5 things service business operators should know about this acquisition

  1. Long-running agents are about to get real. Until now, building an AI agent that could run a multi-day task (like auditing a quarter’s worth of contracts or reconciling months of financial data) required duct-taping together custom infrastructure. Ona’s persistent environments built into Codex could make this dramatically easier.
  2. Memory is the bottleneck, not intelligence. The models are already smart enough for most business tasks. What’s been missing is the ability for agents to remember what they were doing, hold onto files, and maintain access to tools over time. This acquisition targets that gap directly.
  3. Security is part of the pitch. OpenAI specifically called out “secure” persistent environments. For industries like law, healthcare, and finance, where data handling rules are strict, this matters. Agents that lose state also lose audit trails. Persistent environments can fix that.
  4. Codex becomes an agent platform, not just a coding tool. Codex started as a code generation product. With Ona’s infrastructure baked in, it’s evolving into something bigger: a platform where developers build agents that actually run in the cloud, do real work, and stay alive between sessions.
  5. The competitive landscape just shifted. Google, Anthropic, and Microsoft are all pushing agent capabilities. OpenAI acquiring dedicated infrastructure for persistent agents is a clear bet that the next wave of AI value comes from agents that work autonomously over long periods, not just chatbots that answer questions.

The hot take

This is the most important AI acquisition of the year so far, and most people will sleep on it because it’s infrastructure. Not flashy. No new model. No viral demo. But here’s the thing: the company that solves persistent agent compute wins the enterprise market. Period. Every serious business workflow takes longer than a single API call. Every one. OpenAI clearly understands that the “make the model smarter” phase is giving way to the “make the agent actually useful in production” phase. Ona is a bet that plumbing matters more than parlor tricks. They’re right.

The Agency OS play

If you run any kind of service business, this week is a good time to audit your workflows for “long-running” candidates. Pull up a whiteboard (or a doc, whatever works) and list every process in your business that takes more than a day from start to finish. Compliance reviews. Client onboarding. Monthly reporting. Vendor vetting. Research projects. These are the workflows that persistent AI agents will handle first, and you want to know which ones are yours before the tools fully land.

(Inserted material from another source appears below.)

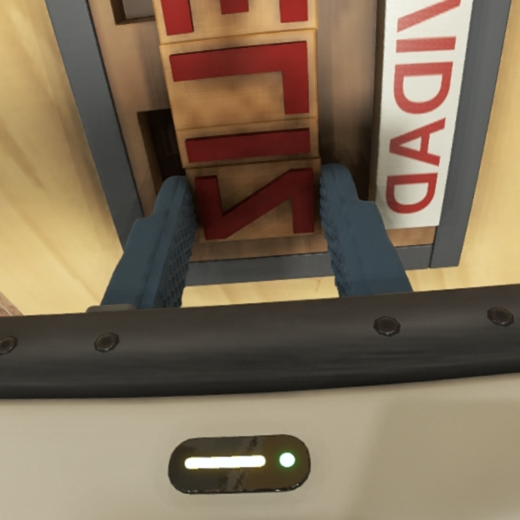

Start experimenting with Codex now if you haven’t already. You don’t need to wait for the Ona integration to go live. Get familiar with how Codex handles tasks, how it structures agent workflows, and where it currently breaks down on longer jobs. That firsthand experience will put you months ahead of competitors who wait for the polished product launch. Build small. A three-step agent that gathers data, processes it, and drafts a summary is enough to learn the patterns.

Finally, think about what “persistent” means for your clients. If you serve law firms, imagine an agent that monitors regulatory changes across jurisdictions for weeks and flags relevant updates. If you work with ecommerce brands, picture an agent that tracks competitor pricing daily and adjusts recommendations. If you’re in finance, think about an agent that reconciles transactions across accounts over an entire quarter without losing context. The specific workflow matters less than the habit of asking: what would my business look like if an AI agent could work on something for days without stopping? Start designing for that future now. The infrastructure is coming faster than you think.